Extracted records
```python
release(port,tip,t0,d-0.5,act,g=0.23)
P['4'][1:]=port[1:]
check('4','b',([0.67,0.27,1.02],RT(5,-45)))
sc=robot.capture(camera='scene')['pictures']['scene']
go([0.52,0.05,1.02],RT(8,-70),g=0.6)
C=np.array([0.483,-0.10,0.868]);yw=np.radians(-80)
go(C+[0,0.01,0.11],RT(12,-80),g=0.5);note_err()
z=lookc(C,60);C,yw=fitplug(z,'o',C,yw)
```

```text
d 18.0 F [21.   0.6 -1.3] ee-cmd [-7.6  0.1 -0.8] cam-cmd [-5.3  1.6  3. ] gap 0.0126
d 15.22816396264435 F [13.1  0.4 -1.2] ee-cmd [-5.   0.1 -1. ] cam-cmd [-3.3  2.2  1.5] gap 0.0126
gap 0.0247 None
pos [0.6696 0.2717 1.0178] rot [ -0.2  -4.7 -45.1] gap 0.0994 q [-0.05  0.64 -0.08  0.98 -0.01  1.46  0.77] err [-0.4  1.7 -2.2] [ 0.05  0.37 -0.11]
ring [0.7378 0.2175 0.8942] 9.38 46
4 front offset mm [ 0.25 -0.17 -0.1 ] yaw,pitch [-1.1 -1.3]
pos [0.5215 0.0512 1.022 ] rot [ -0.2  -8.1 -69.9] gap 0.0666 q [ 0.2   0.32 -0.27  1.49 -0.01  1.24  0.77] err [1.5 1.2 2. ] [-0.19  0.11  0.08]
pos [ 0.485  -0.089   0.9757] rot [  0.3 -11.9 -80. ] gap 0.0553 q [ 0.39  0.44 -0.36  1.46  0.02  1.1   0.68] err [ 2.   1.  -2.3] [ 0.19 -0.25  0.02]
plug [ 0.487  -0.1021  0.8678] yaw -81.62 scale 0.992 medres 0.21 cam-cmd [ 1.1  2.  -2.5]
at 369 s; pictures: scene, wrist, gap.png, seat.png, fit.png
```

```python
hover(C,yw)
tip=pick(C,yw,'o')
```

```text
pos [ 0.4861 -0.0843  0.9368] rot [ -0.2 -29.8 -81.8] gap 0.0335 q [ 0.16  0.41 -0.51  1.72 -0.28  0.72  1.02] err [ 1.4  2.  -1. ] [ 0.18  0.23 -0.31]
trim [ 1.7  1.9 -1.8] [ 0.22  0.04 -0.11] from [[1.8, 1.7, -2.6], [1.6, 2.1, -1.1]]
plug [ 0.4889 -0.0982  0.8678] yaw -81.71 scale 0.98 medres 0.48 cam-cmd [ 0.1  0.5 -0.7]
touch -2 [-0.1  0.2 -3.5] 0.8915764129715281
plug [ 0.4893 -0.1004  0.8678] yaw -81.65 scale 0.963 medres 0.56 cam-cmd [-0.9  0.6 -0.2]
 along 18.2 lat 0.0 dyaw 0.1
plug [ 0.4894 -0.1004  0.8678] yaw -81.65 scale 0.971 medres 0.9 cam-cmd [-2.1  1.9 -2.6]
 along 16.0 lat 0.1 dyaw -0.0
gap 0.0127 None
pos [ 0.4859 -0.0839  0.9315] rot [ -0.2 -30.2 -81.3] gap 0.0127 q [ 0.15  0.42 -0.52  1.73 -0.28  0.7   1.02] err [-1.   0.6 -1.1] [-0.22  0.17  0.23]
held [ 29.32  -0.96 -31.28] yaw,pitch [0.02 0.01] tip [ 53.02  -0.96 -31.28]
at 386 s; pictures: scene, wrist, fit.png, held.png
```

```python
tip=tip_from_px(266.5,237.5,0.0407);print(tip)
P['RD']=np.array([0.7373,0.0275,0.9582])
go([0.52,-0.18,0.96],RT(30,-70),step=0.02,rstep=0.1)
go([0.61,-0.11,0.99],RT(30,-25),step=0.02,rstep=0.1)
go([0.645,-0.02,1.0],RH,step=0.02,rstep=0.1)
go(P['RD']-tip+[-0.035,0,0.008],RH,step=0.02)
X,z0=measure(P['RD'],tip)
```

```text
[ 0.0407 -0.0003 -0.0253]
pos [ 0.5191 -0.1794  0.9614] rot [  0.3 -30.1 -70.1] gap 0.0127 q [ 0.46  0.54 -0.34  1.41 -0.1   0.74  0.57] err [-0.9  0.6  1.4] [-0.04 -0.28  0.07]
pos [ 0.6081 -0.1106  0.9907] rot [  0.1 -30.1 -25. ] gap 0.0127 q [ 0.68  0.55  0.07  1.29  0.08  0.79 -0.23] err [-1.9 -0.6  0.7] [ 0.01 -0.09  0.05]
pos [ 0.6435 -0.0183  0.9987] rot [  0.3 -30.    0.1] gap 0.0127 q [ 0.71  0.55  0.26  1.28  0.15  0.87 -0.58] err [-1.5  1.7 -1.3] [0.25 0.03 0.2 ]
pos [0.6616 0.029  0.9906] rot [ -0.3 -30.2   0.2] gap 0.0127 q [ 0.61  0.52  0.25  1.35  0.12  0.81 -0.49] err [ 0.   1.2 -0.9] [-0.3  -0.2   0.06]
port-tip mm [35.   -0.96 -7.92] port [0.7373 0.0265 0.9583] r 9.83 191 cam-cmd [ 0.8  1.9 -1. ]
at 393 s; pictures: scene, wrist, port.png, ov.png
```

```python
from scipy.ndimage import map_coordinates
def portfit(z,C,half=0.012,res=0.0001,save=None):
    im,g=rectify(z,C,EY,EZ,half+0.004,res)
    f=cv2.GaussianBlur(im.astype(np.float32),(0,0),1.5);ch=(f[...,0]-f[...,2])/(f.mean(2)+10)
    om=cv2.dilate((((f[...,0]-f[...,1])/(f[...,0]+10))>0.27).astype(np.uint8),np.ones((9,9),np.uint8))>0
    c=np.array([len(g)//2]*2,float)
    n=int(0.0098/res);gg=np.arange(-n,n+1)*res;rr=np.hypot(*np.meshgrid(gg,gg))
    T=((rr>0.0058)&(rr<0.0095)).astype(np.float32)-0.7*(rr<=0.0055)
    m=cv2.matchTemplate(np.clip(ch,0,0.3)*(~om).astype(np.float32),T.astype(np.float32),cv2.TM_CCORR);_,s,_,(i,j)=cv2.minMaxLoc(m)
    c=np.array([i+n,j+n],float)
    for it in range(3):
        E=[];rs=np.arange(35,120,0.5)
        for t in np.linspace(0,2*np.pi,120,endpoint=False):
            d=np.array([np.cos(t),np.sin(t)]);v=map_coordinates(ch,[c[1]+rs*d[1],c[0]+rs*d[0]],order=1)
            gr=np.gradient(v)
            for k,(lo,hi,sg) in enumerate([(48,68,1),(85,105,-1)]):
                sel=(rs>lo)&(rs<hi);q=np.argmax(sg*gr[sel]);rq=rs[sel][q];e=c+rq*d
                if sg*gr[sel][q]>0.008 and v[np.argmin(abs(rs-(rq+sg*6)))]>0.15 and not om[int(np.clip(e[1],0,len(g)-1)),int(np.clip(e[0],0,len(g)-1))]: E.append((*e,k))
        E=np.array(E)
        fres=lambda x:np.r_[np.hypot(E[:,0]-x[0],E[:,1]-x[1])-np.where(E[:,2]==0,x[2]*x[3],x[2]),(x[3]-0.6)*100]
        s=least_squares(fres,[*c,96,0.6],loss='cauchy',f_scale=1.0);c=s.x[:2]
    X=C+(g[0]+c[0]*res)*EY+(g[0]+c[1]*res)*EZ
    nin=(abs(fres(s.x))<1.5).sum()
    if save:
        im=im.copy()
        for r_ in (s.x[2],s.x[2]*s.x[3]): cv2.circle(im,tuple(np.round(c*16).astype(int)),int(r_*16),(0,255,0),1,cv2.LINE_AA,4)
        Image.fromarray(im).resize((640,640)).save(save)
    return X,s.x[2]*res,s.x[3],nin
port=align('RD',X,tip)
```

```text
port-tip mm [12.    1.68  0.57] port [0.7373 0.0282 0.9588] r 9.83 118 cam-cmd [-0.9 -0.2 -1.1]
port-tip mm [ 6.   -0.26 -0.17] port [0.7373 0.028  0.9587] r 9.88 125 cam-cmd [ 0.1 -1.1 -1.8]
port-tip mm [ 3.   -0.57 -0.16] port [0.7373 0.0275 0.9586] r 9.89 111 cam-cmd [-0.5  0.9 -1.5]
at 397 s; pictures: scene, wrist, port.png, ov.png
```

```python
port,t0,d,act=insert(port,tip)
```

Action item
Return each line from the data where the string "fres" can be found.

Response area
        fres=lambda x:np.r_[np.hypot(E[:,0]-x[0],E[:,1]-x[1])-np.where(E[:,2]==0,x[2]*x[3],x[2]),(x[3]-0.6)*100]
        s=least_squares(fres,[*c,96,0.6],loss='cauchy',f_scale=1.0);c=s.x[:2]
    nin=(abs(fres(s.x))<1.5).sum()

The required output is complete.